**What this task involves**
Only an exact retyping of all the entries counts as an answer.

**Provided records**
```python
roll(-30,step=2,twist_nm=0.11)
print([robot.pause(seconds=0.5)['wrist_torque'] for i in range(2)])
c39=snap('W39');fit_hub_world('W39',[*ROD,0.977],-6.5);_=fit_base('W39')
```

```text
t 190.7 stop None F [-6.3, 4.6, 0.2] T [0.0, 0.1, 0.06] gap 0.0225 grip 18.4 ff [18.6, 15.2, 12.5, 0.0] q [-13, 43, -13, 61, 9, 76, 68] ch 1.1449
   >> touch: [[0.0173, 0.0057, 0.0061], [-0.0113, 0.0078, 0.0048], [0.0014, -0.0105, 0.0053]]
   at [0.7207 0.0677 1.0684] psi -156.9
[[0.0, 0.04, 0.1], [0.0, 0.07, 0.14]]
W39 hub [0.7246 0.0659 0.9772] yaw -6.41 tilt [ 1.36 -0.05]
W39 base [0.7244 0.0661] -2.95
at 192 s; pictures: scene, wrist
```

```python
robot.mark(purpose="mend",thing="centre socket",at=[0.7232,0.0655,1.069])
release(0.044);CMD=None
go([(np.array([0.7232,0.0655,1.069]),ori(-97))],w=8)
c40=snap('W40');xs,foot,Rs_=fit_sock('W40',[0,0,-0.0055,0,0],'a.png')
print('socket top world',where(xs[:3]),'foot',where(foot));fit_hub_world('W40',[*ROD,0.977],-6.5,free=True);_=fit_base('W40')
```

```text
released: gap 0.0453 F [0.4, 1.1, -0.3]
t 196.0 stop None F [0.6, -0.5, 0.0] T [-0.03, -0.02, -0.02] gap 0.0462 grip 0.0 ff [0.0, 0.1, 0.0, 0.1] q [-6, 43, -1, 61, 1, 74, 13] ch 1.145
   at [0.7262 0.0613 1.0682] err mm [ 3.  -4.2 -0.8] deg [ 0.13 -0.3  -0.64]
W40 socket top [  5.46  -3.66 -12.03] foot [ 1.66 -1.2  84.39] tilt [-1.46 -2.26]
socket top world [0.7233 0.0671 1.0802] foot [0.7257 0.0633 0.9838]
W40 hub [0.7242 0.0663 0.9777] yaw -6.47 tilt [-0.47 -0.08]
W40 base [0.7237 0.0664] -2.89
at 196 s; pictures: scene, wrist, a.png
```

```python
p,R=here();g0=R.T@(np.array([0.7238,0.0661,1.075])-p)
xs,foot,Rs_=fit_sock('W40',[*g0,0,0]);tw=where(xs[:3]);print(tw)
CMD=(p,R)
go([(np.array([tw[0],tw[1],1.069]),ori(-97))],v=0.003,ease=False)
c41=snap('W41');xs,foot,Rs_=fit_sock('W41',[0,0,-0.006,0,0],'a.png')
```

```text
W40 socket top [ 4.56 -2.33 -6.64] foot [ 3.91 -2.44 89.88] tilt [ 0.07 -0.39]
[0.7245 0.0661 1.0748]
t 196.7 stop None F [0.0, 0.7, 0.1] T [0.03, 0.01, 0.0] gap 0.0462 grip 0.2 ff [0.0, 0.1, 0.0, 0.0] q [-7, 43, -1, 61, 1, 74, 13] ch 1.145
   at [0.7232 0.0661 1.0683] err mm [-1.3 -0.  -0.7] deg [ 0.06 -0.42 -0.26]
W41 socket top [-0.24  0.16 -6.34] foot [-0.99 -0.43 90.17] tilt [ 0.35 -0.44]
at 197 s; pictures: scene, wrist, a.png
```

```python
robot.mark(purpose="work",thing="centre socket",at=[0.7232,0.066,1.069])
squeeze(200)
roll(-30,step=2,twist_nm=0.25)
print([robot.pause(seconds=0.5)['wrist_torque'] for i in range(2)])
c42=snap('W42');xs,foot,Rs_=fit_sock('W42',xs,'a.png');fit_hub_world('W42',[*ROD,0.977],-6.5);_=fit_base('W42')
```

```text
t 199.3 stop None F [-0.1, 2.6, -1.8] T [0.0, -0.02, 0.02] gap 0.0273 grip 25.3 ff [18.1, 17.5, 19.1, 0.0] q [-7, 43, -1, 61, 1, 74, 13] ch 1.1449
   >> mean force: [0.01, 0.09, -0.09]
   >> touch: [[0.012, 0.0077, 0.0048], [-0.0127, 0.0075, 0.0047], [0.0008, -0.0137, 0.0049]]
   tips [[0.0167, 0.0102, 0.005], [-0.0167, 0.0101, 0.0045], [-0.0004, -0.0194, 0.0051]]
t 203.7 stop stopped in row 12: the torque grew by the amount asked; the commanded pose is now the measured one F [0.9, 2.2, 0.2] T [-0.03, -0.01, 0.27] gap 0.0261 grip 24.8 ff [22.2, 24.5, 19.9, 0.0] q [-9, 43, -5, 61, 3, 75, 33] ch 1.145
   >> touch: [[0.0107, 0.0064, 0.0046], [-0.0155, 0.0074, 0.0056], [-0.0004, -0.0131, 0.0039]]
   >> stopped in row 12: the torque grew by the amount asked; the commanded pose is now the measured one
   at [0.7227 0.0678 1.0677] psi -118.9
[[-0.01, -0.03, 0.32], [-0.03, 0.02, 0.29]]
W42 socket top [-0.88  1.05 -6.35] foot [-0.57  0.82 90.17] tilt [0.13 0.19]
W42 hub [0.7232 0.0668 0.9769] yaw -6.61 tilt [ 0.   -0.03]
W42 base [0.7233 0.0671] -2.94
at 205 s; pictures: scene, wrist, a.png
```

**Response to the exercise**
```python
roll(-30,step=2,twist_nm=0.11)
print([robot.pause(seconds=0.5)['wrist_torque'] for i in range(2)])
c39=snap('W39');fit_hub_world('W39',[*ROD,0.977],-6.5);_=fit_base('W39')
```

```text
t 190.7 stop None F [-6.3, 4.6, 0.2] T [0.0, 0.1, 0.06] gap 0.0225 grip 18.4 ff [18.6, 15.2, 12.5, 0.0] q [-13, 43, -13, 61, 9, 76, 68] ch 1.1449
   >> touch: [[0.0173, 0.0057, 0.0061], [-0.0113, 0.0078, 0.0048], [0.0014, -0.0105, 0.0053]]
   at [0.7207 0.0677 1.0684] psi -156.9
[[0.0, 0.04, 0.1], [0.0, 0.07, 0.14]]
W39 hub [0.7246 0.0659 0.9772] yaw -6.41 tilt [ 1.36 -0.05]
W39 base [0.7244 0.0661] -2.95
at 192 s; pictures: scene, wrist
```

```python
robot.mark(purpose="mend",thing="centre socket",at=[0.7232,0.0655,1.069])
release(0.044);CMD=None
go([(np.array([0.7232,0.0655,1.069]),ori(-97))],w=8)
c40=snap('W40');xs,foot,Rs_=fit_sock('W40',[0,0,-0.0055,0,0],'a.png')
print('socket top world',where(xs[:3]),'foot',where(foot));fit_hub_world('W40',[*ROD,0.977],-6.5,free=True);_=fit_base('W40')
```

```text
released: gap 0.0453 F [0.4, 1.1, -0.3]
t 196.0 stop None F [0.6, -0.5, 0.0] T [-0.03, -0.02, -0.02] gap 0.0462 grip 0.0 ff [0.0, 0.1, 0.0, 0.1] q [-6, 43, -1, 61, 1, 74, 13] ch 1.145
   at [0.7262 0.0613 1.0682] err mm [ 3.  -4.2 -0.8] deg [ 0.13 -0.3  -0.64]
W40 socket top [  5.46  -3.66 -12.03] foot [ 1.66 -1.2  84.39] tilt [-1.46 -2.26]
socket top world [0.7233 0.0671 1.0802] foot [0.7257 0.0633 0.9838]
W40 hub [0.7242 0.0663 0.9777] yaw -6.47 tilt [-0.47 -0.08]
W40 base [0.7237 0.0664] -2.89
at 196 s; pictures: scene, wrist, a.png
```

```python
p,R=here();g0=R.T@(np.array([0.7238,0.0661,1.075])-p)
xs,foot,Rs_=fit_sock('W40',[*g0,0,0]);tw=where(xs[:3]);print(tw)
CMD=(p,R)
go([(np.array([tw[0],tw[1],1.069]),ori(-97))],v=0.003,ease=False)
c41=snap('W41');xs,foot,Rs_=fit_sock('W41',[0,0,-0.006,0,0],'a.png')
```

```text
W40 socket top [ 4.56 -2.33 -6.64] foot [ 3.91 -2.44 89.88] tilt [ 0.07 -0.39]
[0.7245 0.0661 1.0748]
t 196.7 stop None F [0.0, 0.7, 0.1] T [0.03, 0.01, 0.0] gap 0.0462 grip 0.2 ff [0.0, 0.1, 0.0, 0.0] q [-7, 43, -1, 61, 1, 74, 13] ch 1.145
   at [0.7232 0.0661 1.0683] err mm [-1.3 -0.  -0.7] deg [ 0.06 -0.42 -0.26]
W41 socket top [-0.24  0.16 -6.34] foot [-0.99 -0.43 90.17] tilt [ 0.35 -0.44]
at 197 s; pictures: scene, wrist, a.png
```

```python
robot.mark(purpose="work",thing="centre socket",at=[0.7232,0.066,1.069])
squeeze(200)
roll(-30,step=2,twist_nm=0.25)
print([robot.pause(seconds=0.5)['wrist_torque'] for i in range(2)])
c42=snap('W42');xs,foot,Rs_=fit_sock('W42',xs,'a.png');fit_hub_world('W42',[*ROD,0.977],-6.5);_=fit_base('W42')
```

```text
t 199.3 stop None F [-0.1, 2.6, -1.8] T [0.0, -0.02, 0.02] gap 0.0273 grip 25.3 ff [18.1, 17.5, 19.1, 0.0] q [-7, 43, -1, 61, 1, 74, 13] ch 1.1449
   >> mean force: [0.01, 0.09, -0.09]
   >> touch: [[0.012, 0.0077, 0.0048], [-0.0127, 0.0075, 0.0047], [0.0008, -0.0137, 0.0049]]
   tips [[0.0167, 0.0102, 0.005], [-0.0167, 0.0101, 0.0045], [-0.0004, -0.0194, 0.0051]]
t 203.7 stop stopped in row 12: the torque grew by the amount asked; the commanded pose is now the measured one F [0.9, 2.2, 0.2] T [-0.03, -0.01, 0.27] gap 0.0261 grip 24.8 ff [22.2, 24.5, 19.9, 0.0] q [-9, 43, -5, 61, 3, 75, 33] ch 1.145
   >> touch: [[0.0107, 0.0064, 0.0046], [-0.0155, 0.0074, 0.0056], [-0.0004, -0.0131, 0.0039]]
   >> stopped in row 12: the torque grew by the amount asked; the commanded pose is now the measured one
   at [0.7227 0.0678 1.0677] psi -118.9
[[-0.01, -0.03, 0.32], [-0.03, 0.02, 0.29]]
W42 socket top [-0.88  1.05 -6.35] foot [-0.57  0.82 90.17] tilt [0.13 0.19]
W42 hub [0.7232 0.0668 0.9769] yaw -6.61 tilt [ 0.   -0.03]
W42 base [0.7233 0.0671] -2.94
at 205 s; pictures: scene, wrist, a.png
```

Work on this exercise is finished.